Cybersecurity Strategies for Small Businesses

Cybersecurity Strategies for Small Businesses

Cybercriminals target businesses of all sizes and industries, with small businesses being the focus of 43% of cyberattacks, according to a study by the Better Business Bureau. These attacks are primarily aimed at acquiring personal data. While larger organizations have more data to steal, small businesses have less secure networks, making them easier to breach.

Protecting your business from cyberattacks can be challenging, but implementing and practicing cybersecurity basics is crucial. Doing so will help safeguard your business and reduce the risk of a cyber attack. We offer the basic and most effective methods for improving cyber security for businesses.

cyber security for businesses

What are the top 7 cybersecurity strategies?

#1 Use strong passwords and 2FA

Using strong passwords is a crucial cybersecurity strategy for small businesses and overall online security. A strong password should consist of a combination of uppercase and lowercase letters, numbers, and symbols, and be at least 12 characters long. It is important to avoid using easily guessed words or personal information like birthdates.
Additionally, enabling two-factor authentication (2FA) whenever possible adds an extra layer of security. With 2FA, you must enter a code from your phone along with your password, making it significantly more challenging for hackers to gain access to your account, even if they have your password.

#2 Conduct training

Your company’s first line of defense lies in your team members. No matter how advanced your cybersecurity technology may be, it remains ineffective if your team lacks proper training and education.
Remember, cybersecurity training is not a one-time event. It’s crucial for companies to regularly host monthly or quarterly training sessions to instill best practices.
One of the security measures is VPN. A good VPN for Safari browsers will help significantly reduce the number of DDoS attacks, data leaks, and phishing attacks. This means that even human errors can be smoothed out. Lastly, it is paramount to emphasize that employees should never share their system or password manager credentials, regardless of whether it is with the CEO or IT head.

#3 Perform a cybersecurity audit

Start by assessing the current state of your business. Are you sufficiently safeguarded against cyber threats? Are you secure in certain areas but lacking in others? Understand your current level of security to identify areas for improvement.

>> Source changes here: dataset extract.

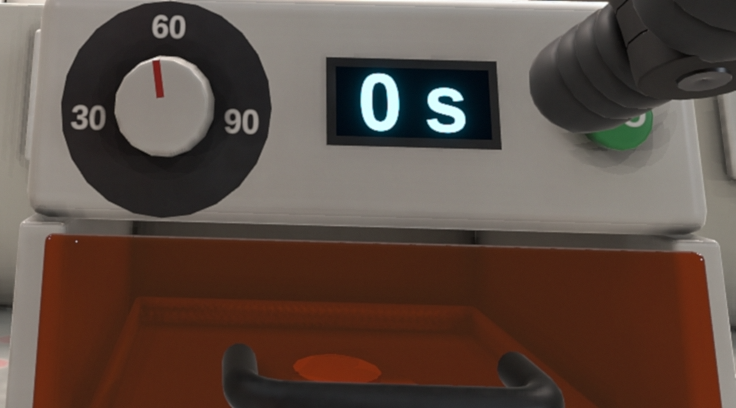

Heather Paunet, the senior vice president of product and marketing at Untangle, a provider of network security solutions for small businesses, suggests performing a quick security audit to evaluate the cybersecurity measures already in place. While implementing most security measures may require more than an hour, investing an hour in conducting an initial audit can be highly valuable.

#4 Use a VPN

How to cyber secure small businesses without serious material costs? Use powerful VPN services. Products like VeePN offer protection against many hacker attacks. By installing the Chrome extension by VeePN, you can protect yourself from phishing attacks, and man-in-the-middle attacks, and provide secure remote connections to production servers. It has a free trial version, so you can immediately audit systems with and without a VPN to make a final decision.

#5 Use access management solution

As part of your cybersecurity strategy, it is crucial to establish distinct access levels for employees, freelancers, clients, users, and contractors. By restricting access to data, software, and other systems, the risk of a breach can be significantly mitigated.

Companies must acknowledge that internal bad actors, such as employees who assist or carry out attacks, can also pose a threat.

Shockingly, in 2021, some hackers have offered employees hefty amounts, up to $1 million, to purposely install ransomware on their company’s network! Creating access levels will also facilitate the secure sharing of credentials through your password manager.

#6 Update and backup regularly

Maintaining business security involves two crucial yet often overlooked tasks: regularly updating the operating system and anti-virus software with new versions. Small business cybersecurity experts highly recommend backing up data at least once a week, though some suggest doing it every 24 hours. The frequency of backups should align with the acquisition of new and critical data. While cloud backup is convenient, remember not to store passwords or sensitive financial information in the cloud. Additionally, saving important data to an external hard drive disconnected from any network is a prudent measure.

Update and backup regularly

#7 Develop a DR Plan

With an alarming rise in cybercrime, breaches have become nearly unavoidable. To limit the damage, it is crucial to have a well-defined disaster recovery (DR) plan in place.

Ideally, you should have all necessary safeguards in place before an attack occurs. However, in the event of an ongoing attack or when you discover a past breach, it is vital that everyone involved is aware of the appropriate actions to take.


By 2025, there is an anticipation of a twofold increase in cyberattacks, while a staggering 60% of businesses still lack a cybersecurity policy. To safeguard against cyber criminals, small businesses must acquire a comprehensive understanding of cybersecurity practices and devise impactful, distinguishing strategies. Notable tactics entail employee training, network security enforcement, and the establishment of a robust DR plan.